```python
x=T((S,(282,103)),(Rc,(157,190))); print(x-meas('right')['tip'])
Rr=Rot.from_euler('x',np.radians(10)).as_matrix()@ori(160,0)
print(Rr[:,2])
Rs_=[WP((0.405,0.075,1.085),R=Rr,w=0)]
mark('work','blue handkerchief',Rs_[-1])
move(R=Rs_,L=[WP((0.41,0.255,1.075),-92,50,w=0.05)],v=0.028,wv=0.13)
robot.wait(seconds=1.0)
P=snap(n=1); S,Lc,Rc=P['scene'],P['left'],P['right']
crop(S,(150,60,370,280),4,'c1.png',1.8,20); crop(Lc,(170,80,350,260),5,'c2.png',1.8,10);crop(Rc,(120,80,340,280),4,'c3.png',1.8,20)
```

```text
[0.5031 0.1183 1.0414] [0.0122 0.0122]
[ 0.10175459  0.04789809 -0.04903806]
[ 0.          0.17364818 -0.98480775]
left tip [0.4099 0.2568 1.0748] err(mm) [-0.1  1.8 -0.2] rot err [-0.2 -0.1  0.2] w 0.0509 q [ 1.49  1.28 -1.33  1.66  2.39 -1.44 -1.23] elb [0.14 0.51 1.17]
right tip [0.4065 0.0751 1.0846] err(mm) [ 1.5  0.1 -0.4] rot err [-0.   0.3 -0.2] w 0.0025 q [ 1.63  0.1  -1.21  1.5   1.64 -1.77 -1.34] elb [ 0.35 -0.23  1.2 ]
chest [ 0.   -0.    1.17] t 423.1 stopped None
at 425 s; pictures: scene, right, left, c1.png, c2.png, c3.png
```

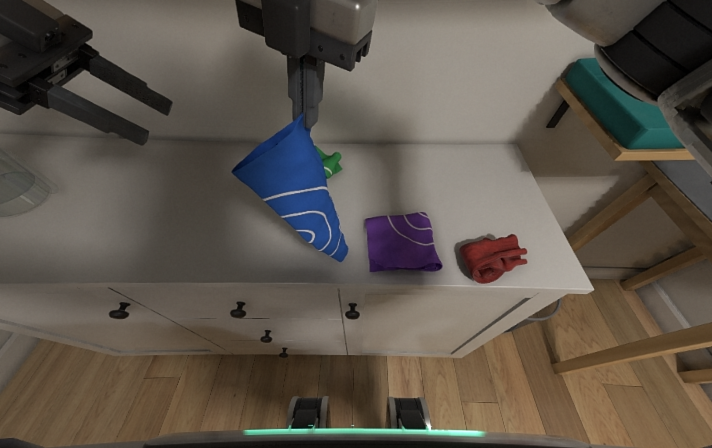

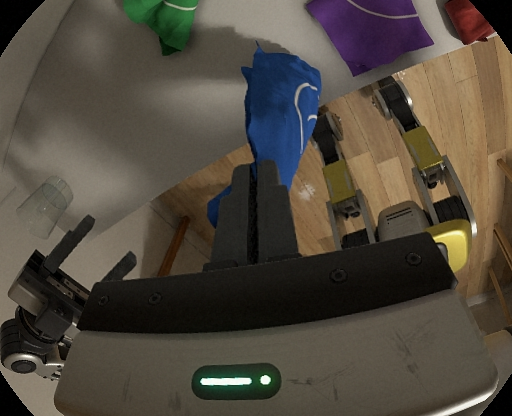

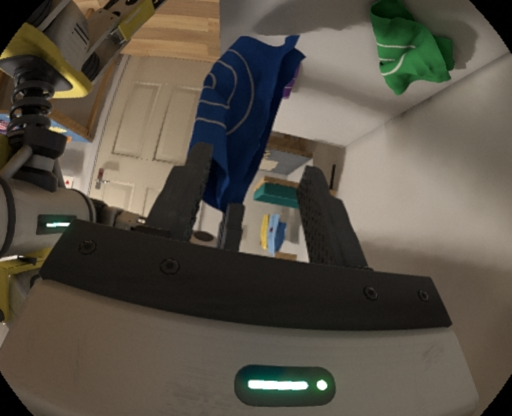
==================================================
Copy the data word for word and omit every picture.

```python
x=T((S,(282,103)),(Rc,(157,190))); print(x-meas('right')['tip'])
Rr=Rot.from_euler('x',np.radians(10)).as_matrix()@ori(160,0)
print(Rr[:,2])
Rs_=[WP((0.405,0.075,1.085),R=Rr,w=0)]
mark('work','blue handkerchief',Rs_[-1])
move(R=Rs_,L=[WP((0.41,0.255,1.075),-92,50,w=0.05)],v=0.028,wv=0.13)
robot.wait(seconds=1.0)
P=snap(n=1); S,Lc,Rc=P['scene'],P['left'],P['right']
crop(S,(150,60,370,280),4,'c1.png',1.8,20); crop(Lc,(170,80,350,260),5,'c2.png',1.8,10);crop(Rc,(120,80,340,280),4,'c3.png',1.8,20)
```

```text
[0.5031 0.1183 1.0414] [0.0122 0.0122]
[ 0.10175459  0.04789809 -0.04903806]
[ 0.          0.17364818 -0.98480775]
left tip [0.4099 0.2568 1.0748] err(mm) [-0.1  1.8 -0.2] rot err [-0.2 -0.1  0.2] w 0.0509 q [ 1.49  1.28 -1.33  1.66  2.39 -1.44 -1.23] elb [0.14 0.51 1.17]
right tip [0.4065 0.0751 1.0846] err(mm) [ 1.5  0.1 -0.4] rot err [-0.   0.3 -0.2] w 0.0025 q [ 1.63  0.1  -1.21  1.5   1.64 -1.77 -1.34] elb [ 0.35 -0.23  1.2 ]
chest [ 0.   -0.    1.17] t 423.1 stopped None
at 425 s; pictures: scene, right, left, c1.png, c2.png, c3.png
```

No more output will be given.